HUME et l'identité personnelle - Où le "moi" ?
Extrait du document
«
« Il y a certains philosophes qui imaginent que nous avons à tout moment la
conscience intime de ce que nous appelons notre moi ; que nous sentons son
existence et sa continuité d'existence ; et que nous sommes certains, plus que par
l'évidence d'une démonstration, de son identité et de sa simplicité parfaites.
Pour ma
part, quand je pénètre le plus intimement dans ce que j'appelle moi, je bute toujours
sur une perception particulière ou sur une autre, de chaud ou de froid, de lumière ou
d'ombre, d'amour ou de haine, de douleur ou de plaisir.
Je ne peux jamais me saisir,
moi, en aucun moment sans une perception et je ne peux rien observer que la
perception.
Quand mes perceptions sont écartées pour un temps, comme par un
sommeil tranquille, aussi longtemps, je n'ai plus conscience de moi et on peut dire
vraiment que je n'existe pas.
Si toutes mes perceptions étaient supprimées par la
mort et que je ne puisse ni penser ni sentir, ni voir, ni aimer, ni haïr après la
dissolution de mon corps, je serais entièrement annihilé et je ne conçois pas ce qu'il
faudrait de plus pour faire de moi un parfait néant.
Si quelqu'un pense, après une
réflexion sérieuse et impartiale, qu'il a, de lui-même, une connaissance différente, il
me faut l'avouer, je ne peux raisonner plus longtemps avec lui.
» HUME
Hume défend ici l'idée selon laquelle on ne peut être conscient de son « moi » que
par des sensations, par l'ensemble des perceptions que le monde nous offre et qui
nous donnent le sentiment d'exister, et non, comme l'affirment de nombreux
philosophes, comme quelque chose dont « nous sommes à chaque instant
intimement conscient », dont l'identité peut être affirmée sans démonstration.
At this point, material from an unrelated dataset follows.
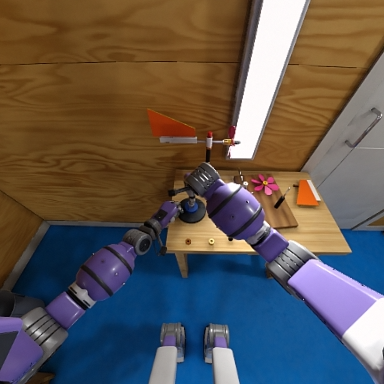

Pour comprendre ce texte, il faut repartir de la thèse défendue par de nombreux philosophes avec laquelle, Hume, nous le
montrera ensuite, est en désaccord.
Il s'oppose ainsi aux philosophies introspectives, qui prétendent qu'on peut avoir
l'intuition d'un moi, et que cette intuition est tellement évidente qu'elle se passe de toute démonstration.
Il s'attache,
alors, ensuite à expliquer que le moi ne peut s'atteindre que par des perceptions et ne possède en conséquence pas
l'unité dont un philosophe comme Descartes parle.
Enfin, et surtout, si le moi se résume à des perceptions, le moi n'existe
pas.
L'enjeu du texte réside essentiellement dans ces deux derniers points, la personne, n'existant que par ses perceptions et
donc par le monde qui l'entoure, perd sa valeur absolue pour n'exister que de façon relative, dépendant du monde dans
lequel elle sent, perçoit et donc existe.
Selon Hume, nous avons tendance à penser que nous sommes toujours la même
personne, que notre moi actuel est le même qu'il y a cinq ans, malgré les changements qui affectent de nombreux aspects
de notre personnalité.
Nous pourrions à partir de là rechercher un soi sous-jacent, qui demeure le même sous les autres
changements, et nous demander quelle est sa nature et ce qui le distingue des accidents qui nous affectent.
Mais Hume
nie que nous puissions faire la moindre différence entre un tel moi mystérieux et les changements dont on prétend qu'ils
lui appartiennent ou qui en découlent.
Ainsi, quand nous nous examinons nous-mêmes, nous percevons des groupes
d'idées et de sentiments, mais l'introspection ne permet jamais de percevoir une substance que nous pourrions appeler «
moi ».
Le moi n'est rien d'autre qu'un agrégat de perceptions liées, et, selon Hume, ces perceptions n'appartiennent à rien.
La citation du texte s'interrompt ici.